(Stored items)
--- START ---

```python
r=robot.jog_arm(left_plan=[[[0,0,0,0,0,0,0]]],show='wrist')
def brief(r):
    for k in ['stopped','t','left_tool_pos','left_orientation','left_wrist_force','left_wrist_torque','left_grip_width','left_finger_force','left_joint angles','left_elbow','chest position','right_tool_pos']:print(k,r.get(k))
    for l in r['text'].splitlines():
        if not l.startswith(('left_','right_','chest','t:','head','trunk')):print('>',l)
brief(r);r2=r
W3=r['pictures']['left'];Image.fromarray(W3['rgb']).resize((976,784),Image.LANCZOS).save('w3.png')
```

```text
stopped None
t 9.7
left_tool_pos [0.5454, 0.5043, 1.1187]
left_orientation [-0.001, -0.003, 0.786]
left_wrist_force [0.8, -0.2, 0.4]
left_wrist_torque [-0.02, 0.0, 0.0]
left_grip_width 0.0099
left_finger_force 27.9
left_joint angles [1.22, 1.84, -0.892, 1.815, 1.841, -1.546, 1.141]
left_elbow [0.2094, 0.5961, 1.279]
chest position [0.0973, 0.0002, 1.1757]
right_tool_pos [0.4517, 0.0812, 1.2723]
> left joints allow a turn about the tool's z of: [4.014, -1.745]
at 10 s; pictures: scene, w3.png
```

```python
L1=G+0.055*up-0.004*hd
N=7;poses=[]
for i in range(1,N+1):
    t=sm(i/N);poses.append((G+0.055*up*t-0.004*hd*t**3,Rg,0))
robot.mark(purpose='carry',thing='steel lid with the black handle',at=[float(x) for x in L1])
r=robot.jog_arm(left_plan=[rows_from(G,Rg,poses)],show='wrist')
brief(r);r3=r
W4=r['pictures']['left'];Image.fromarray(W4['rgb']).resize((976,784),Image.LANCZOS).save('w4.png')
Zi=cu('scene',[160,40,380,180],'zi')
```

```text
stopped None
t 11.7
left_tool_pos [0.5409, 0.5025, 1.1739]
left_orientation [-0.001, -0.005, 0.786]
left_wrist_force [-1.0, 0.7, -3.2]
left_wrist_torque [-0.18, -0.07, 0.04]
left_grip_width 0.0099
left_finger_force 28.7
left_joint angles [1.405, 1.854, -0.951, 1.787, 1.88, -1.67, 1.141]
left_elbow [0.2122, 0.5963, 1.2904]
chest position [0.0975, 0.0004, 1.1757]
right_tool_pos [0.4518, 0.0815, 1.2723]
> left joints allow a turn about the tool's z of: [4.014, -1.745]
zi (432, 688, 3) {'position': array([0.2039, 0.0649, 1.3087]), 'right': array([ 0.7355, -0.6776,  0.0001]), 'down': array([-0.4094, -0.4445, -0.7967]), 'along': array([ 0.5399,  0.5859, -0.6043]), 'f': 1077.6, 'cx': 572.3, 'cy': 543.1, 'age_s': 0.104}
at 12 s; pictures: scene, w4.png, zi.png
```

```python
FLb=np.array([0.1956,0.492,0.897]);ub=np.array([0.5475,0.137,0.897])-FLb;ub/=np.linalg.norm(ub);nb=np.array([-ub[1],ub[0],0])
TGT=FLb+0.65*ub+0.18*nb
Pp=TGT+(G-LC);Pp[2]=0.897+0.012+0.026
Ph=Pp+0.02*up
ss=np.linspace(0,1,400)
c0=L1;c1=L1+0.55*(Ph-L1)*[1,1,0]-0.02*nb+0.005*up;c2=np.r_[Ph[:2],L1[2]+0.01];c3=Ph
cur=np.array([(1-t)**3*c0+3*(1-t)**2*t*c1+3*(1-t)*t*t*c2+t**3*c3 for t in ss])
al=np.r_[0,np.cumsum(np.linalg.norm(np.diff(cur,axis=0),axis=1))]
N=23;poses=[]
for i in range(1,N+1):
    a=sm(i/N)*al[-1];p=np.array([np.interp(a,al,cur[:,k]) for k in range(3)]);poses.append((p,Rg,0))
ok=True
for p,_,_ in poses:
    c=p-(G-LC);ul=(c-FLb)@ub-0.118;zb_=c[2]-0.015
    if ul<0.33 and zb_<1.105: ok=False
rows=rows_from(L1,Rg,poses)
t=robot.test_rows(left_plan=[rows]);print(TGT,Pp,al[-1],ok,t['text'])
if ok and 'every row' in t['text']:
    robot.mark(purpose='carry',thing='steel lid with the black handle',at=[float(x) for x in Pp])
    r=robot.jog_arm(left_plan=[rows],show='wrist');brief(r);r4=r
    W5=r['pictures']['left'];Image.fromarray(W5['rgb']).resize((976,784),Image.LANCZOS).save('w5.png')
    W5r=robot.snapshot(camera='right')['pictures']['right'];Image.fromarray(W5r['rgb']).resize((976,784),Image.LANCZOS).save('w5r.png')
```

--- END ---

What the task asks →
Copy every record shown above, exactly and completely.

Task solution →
```python
r=robot.jog_arm(left_plan=[[[0,0,0,0,0,0,0]]],show='wrist')
def brief(r):
    for k in ['stopped','t','left_tool_pos','left_orientation','left_wrist_force','left_wrist_torque','left_grip_width','left_finger_force','left_joint angles','left_elbow','chest position','right_tool_pos']:print(k,r.get(k))
    for l in r['text'].splitlines():
        if not l.startswith(('left_','right_','chest','t:','head','trunk')):print('>',l)
brief(r);r2=r
W3=r['pictures']['left'];Image.fromarray(W3['rgb']).resize((976,784),Image.LANCZOS).save('w3.png')
```

```text
stopped None
t 9.7
left_tool_pos [0.5454, 0.5043, 1.1187]
left_orientation [-0.001, -0.003, 0.786]
left_wrist_force [0.8, -0.2, 0.4]
left_wrist_torque [-0.02, 0.0, 0.0]
left_grip_width 0.0099
left_finger_force 27.9
left_joint angles [1.22, 1.84, -0.892, 1.815, 1.841, -1.546, 1.141]
left_elbow [0.2094, 0.5961, 1.279]
chest position [0.0973, 0.0002, 1.1757]
right_tool_pos [0.4517, 0.0812, 1.2723]
> left joints allow a turn about the tool's z of: [4.014, -1.745]
at 10 s; pictures: scene, w3.png
```

```python
L1=G+0.055*up-0.004*hd
N=7;poses=[]
for i in range(1,N+1):
    t=sm(i/N);poses.append((G+0.055*up*t-0.004*hd*t**3,Rg,0))
robot.mark(purpose='carry',thing='steel lid with the black handle',at=[float(x) for x in L1])
r=robot.jog_arm(left_plan=[rows_from(G,Rg,poses)],show='wrist')
brief(r);r3=r
W4=r['pictures']['left'];Image.fromarray(W4['rgb']).resize((976,784),Image.LANCZOS).save('w4.png')
Zi=cu('scene',[160,40,380,180],'zi')
```

```text
stopped None
t 11.7
left_tool_pos [0.5409, 0.5025, 1.1739]
left_orientation [-0.001, -0.005, 0.786]
left_wrist_force [-1.0, 0.7, -3.2]
left_wrist_torque [-0.18, -0.07, 0.04]
left_grip_width 0.0099
left_finger_force 28.7
left_joint angles [1.405, 1.854, -0.951, 1.787, 1.88, -1.67, 1.141]
left_elbow [0.2122, 0.5963, 1.2904]
chest position [0.0975, 0.0004, 1.1757]
right_tool_pos [0.4518, 0.0815, 1.2723]
> left joints allow a turn about the tool's z of: [4.014, -1.745]
zi (432, 688, 3) {'position': array([0.2039, 0.0649, 1.3087]), 'right': array([ 0.7355, -0.6776,  0.0001]), 'down': array([-0.4094, -0.4445, -0.7967]), 'along': array([ 0.5399,  0.5859, -0.6043]), 'f': 1077.6, 'cx': 572.3, 'cy': 543.1, 'age_s': 0.104}
at 12 s; pictures: scene, w4.png, zi.png
```

```python
FLb=np.array([0.1956,0.492,0.897]);ub=np.array([0.5475,0.137,0.897])-FLb;ub/=np.linalg.norm(ub);nb=np.array([-ub[1],ub[0],0])
TGT=FLb+0.65*ub+0.18*nb
Pp=TGT+(G-LC);Pp[2]=0.897+0.012+0.026
Ph=Pp+0.02*up
ss=np.linspace(0,1,400)
c0=L1;c1=L1+0.55*(Ph-L1)*[1,1,0]-0.02*nb+0.005*up;c2=np.r_[Ph[:2],L1[2]+0.01];c3=Ph
cur=np.array([(1-t)**3*c0+3*(1-t)**2*t*c1+3*(1-t)*t*t*c2+t**3*c3 for t in ss])
al=np.r_[0,np.cumsum(np.linalg.norm(np.diff(cur,axis=0),axis=1))]
N=23;poses=[]
for i in range(1,N+1):
    a=sm(i/N)*al[-1];p=np.array([np.interp(a,al,cur[:,k]) for k in range(3)]);poses.append((p,Rg,0))
ok=True
for p,_,_ in poses:
    c=p-(G-LC);ul=(c-FLb)@ub-0.118;zb_=c[2]-0.015
    if ul<0.33 and zb_<1.105: ok=False
rows=rows_from(L1,Rg,poses)
t=robot.test_rows(left_plan=[rows]);print(TGT,Pp,al[-1],ok,t['text'])
if ok and 'every row' in t['text']:
    robot.mark(purpose='carry',thing='steel lid with the black handle',at=[float(x) for x in Pp])
    r=robot.jog_arm(left_plan=[rows],show='wrist');brief(r);r4=r
    W5=r['pictures']['left'];Image.fromarray(W5['rgb']).resize((976,784),Image.LANCZOS).save('w5.png')
    W5r=robot.snapshot(camera='right')['pictures']['right'];Image.fromarray(W5r['rgb']).resize((976,784),Image.LANCZOS).save('w5r.png')
```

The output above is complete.